Far from perfect, Virginia reminds ACC why it’s No. 1

Virginia’s Kyle Guy scored 29 points against NC State during Thursday’s quarterfinal victory in the ACC Tournament in Charlotte.
Virginia’s Kyle Guy scored 29 points against NC State during Thursday’s quarterfinal victory in the ACC Tournament in Charlotte. rwillett@newsobserver.com

Given everything that comes with the ACC Tournament circus — Zion this, Zion that, N.C. State maybe-sort-of being on the NCAA Tournament bubble, “Luuuuuke” cheers ringing in Spectrum Center, North Carolina’s wins* over Duke — you’d be forgiven for forgetting about the conference’s top overall seed and preeminent threat.

Ho hum, another 20-point Virginia win. Nothing to see here.

The scary part though, if you’re Duke or North Carolina or really any ACC team unlucky enough to be UVa’s path? How dominant the Cavaliers were on Thursday against N.C. State even in an imperfect form. They had six first-half turnovers (they average nine a game) and shot just 41.7 percent from the floor. All-ACC guard Ty Jerome went scoreless.

And yet, after halftime, the machine self-corrected. The switch — and you could tell when it flipped, during an 11-1 second-half run — ratcheted from “good” to “game over.”

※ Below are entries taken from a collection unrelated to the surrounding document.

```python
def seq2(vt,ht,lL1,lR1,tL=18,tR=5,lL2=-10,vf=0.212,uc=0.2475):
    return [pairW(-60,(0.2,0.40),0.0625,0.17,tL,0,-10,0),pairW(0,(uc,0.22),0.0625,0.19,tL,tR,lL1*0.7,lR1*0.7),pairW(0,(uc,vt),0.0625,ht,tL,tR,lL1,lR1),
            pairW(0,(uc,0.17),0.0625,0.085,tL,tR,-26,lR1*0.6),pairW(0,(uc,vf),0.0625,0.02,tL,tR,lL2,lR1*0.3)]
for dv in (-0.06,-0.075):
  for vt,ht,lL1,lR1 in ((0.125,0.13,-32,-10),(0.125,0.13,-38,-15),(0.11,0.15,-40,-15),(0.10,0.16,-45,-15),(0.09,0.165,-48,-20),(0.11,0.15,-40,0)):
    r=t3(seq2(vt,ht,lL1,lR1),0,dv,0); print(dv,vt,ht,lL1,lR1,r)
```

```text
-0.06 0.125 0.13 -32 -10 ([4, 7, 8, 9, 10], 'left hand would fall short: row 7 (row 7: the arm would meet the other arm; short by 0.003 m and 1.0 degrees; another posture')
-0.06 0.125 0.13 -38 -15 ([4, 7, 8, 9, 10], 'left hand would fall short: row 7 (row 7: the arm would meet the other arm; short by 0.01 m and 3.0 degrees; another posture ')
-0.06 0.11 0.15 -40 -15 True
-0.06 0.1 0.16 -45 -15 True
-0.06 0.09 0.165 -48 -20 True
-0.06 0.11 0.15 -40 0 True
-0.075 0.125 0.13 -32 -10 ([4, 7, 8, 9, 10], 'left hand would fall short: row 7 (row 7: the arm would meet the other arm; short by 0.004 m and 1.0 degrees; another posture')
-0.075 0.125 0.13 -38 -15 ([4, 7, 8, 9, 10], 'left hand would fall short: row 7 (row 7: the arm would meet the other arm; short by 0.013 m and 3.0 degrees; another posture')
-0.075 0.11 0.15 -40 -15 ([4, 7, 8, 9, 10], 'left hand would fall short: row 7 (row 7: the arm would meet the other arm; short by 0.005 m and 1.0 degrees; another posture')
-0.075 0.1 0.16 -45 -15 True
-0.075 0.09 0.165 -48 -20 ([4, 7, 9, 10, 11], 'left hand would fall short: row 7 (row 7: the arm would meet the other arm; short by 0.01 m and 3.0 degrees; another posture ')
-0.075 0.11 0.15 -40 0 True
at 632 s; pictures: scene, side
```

Only three turnovers after halftime. Ending the game — a 75-56 quarterfinal victory — shooting over 52 percent, and almost as good from 3? Jerome only scored one layup, sure... but he had 10 assists, four steals, and five rebounds. For Virginia basketball, as it has all season against everyone not named Duke, everything worked itself out.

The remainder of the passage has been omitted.